Piers Morgan has been cleared of any wrongdoing over his Meghan Markle comments

  • Marie Claire is supported by its audience. When you purchase through links on our site, we may earn commission on some of the items you choose to buy.
  • The Good Morning Britain presenter said on air that he did not "believe a word" of Meghan's account in her Oprah Winfrey interview.

    Television broadcast regulator Ofcom has cleared presenter Piers Morgan of any wrongdoing, after he was vocal in his disbelief of Meghan Markle’s comments in the interview she carried out with Oprah Winfrey earlier this year.

    In conversation with Oprah, Meghan Markle bravely shared that she reached such a low point during her time as a working member of the royal family, she suffered suicidal thoughts. “It was very clear and very scary,” said Meghan. “I just didn’t see a solution”.

    The Duchess of Sussex also revealed that an unnamed member of the royal family had “several conversations” with Prince Harry about “how dark [Archie’s] skin might be when he’s born” and “what that would mean or look like”.

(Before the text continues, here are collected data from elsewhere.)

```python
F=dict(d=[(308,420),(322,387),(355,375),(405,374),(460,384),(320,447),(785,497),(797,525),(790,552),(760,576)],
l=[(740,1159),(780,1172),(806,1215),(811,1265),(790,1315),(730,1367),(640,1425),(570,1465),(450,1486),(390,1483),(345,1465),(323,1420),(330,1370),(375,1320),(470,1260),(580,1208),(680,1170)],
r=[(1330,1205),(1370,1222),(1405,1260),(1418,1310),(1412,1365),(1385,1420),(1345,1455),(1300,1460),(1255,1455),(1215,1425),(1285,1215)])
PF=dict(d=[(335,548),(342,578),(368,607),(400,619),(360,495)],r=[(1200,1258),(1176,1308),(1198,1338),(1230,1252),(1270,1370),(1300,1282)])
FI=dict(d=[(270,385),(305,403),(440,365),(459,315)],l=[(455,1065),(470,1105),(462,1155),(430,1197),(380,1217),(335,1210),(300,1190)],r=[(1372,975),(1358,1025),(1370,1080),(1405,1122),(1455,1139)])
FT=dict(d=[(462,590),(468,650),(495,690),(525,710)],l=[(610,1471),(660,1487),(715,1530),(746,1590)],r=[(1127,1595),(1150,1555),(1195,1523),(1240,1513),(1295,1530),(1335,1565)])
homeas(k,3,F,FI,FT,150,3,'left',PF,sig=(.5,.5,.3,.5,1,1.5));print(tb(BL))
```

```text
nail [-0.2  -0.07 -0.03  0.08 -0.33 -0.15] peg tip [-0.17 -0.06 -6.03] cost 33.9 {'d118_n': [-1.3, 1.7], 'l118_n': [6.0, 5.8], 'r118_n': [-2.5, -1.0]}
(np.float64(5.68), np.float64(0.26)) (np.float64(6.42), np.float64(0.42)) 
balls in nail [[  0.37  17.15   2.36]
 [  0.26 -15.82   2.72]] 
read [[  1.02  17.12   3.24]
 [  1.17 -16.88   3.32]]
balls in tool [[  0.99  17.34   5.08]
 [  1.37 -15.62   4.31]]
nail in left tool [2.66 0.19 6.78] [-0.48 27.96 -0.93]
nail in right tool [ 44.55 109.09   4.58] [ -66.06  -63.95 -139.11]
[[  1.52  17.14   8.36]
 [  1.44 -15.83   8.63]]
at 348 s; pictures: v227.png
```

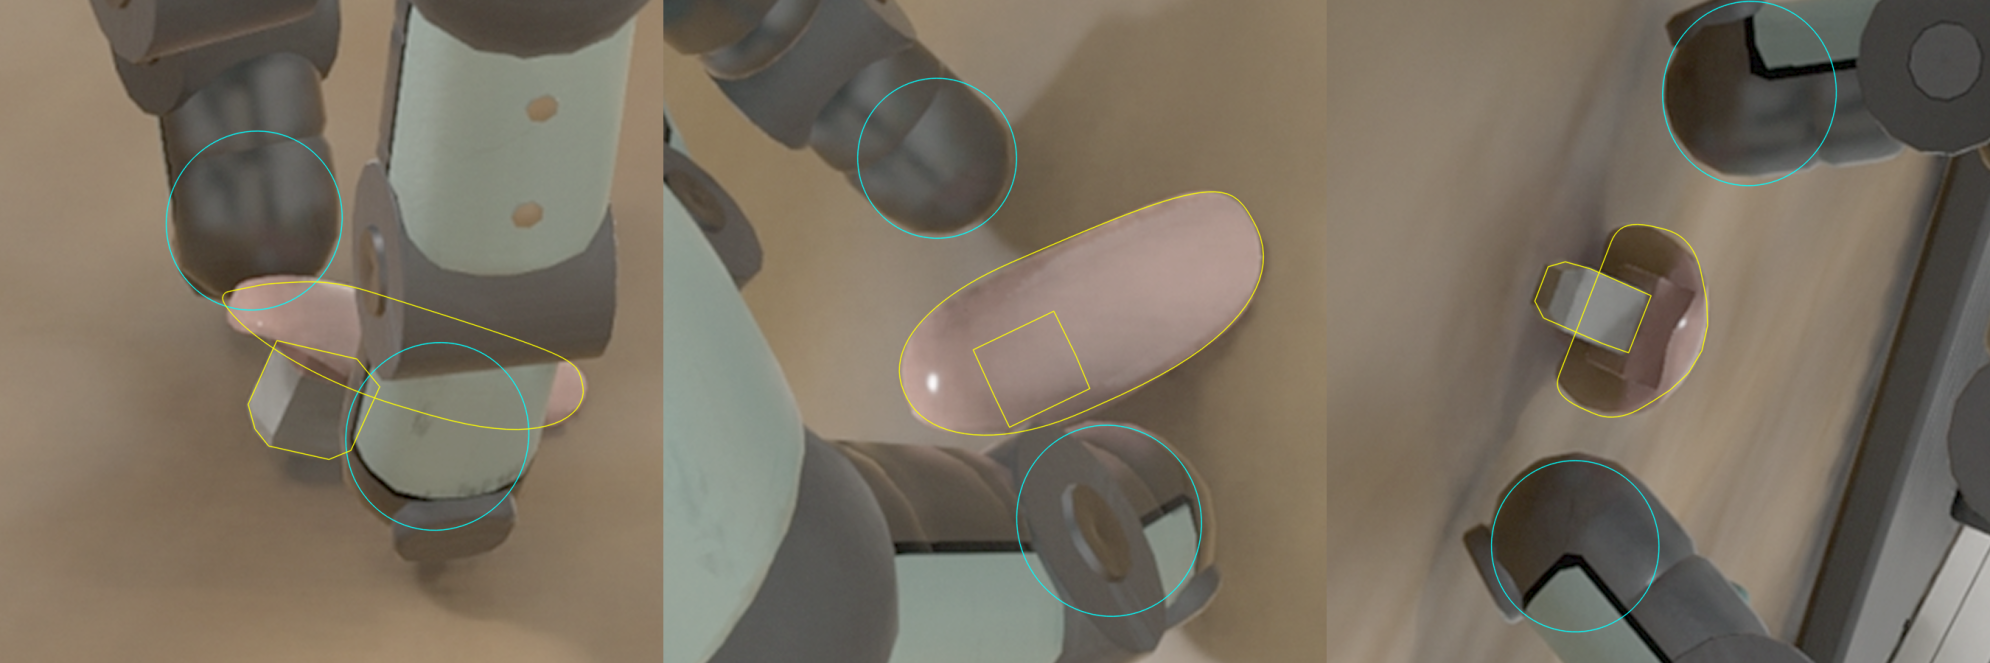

    In the wake of the controversial interview, as it was being dissected on Good Morning Britain, Piers Morgan said he did not “believe a word she said” in the CBS primetime special, and that he “wouldn’t believe it if she read me a weather report.” He went on to add his view that the “onslaught” Meghan had fired against the royal family was “contemptible”.

    Morgan’s cruel dismissal of Meghan Markle’s highly personal account went on to attract almost 58,000 complaints to the broadcast regulator – including one from the Duchess herself. Days later, the presenter quit his job as co-anchor of the breakfast television programme after TV bosses gave him an “ultimatum” – he could either apologise for the remarks he made on air about Meghan, or he would have to leave the show.

    Now, almost six months after the fact, Ofcom has delivered its verdict on whether Piers Morgan violated any broadcasting rules in his blatant disregard for Megan Markle’s version of events. The body ruled that, while his actions were undoubtedly “highly offensive” to some viewers, ultimately the conversation was legitimate because it was part of “open debate” and “freedom of expression”.

    Piers Morgan with his former Good Morning Britain co-host, Susanna Reid

    Piers Morgan with his former Good Morning Britain co-host, Susanna Reid

    Ofcom’s ruling said: “The interview between the Duke and Duchess of Sussex and Oprah Winfrey contained serious allegations and it was legitimate for this Programme to discuss and scrutinise those claims including their veracity. Ofcom is clear that, consistent with freedom of expression, Mr Morgan was entitled to say he disbelieved the Duke and Duchess of Sussex’s allegations and to hold and express strong views that rigorously challenged their account.

    It added: “The restriction of such views would, in our view, we an unwarranted and chilling restriction on freedom of expression both of the broadcaster and the audience.”

    The statement continued:  “While we acknowledged that Mr Morgan’s questions about the nature of racism had the potential to be highly offensive to some viewers, the conversations about race and racism in this programme provided open debate on the issues raised by the interview. We also considered that the programme allowed for an important discussion to be had on the nature and impact of racism. ITV had clearly anticipated that racial issues would be discussed at length as part of the coverage of the Interview and had taken steps to ensure context could be provided during the discussions.

    “Despite strong opinions expressed during the programme, in Ofcom’s view any potential offence was justified by the context and the comments and discussions about race and racism were not in breach of rule 2.3 of the code.”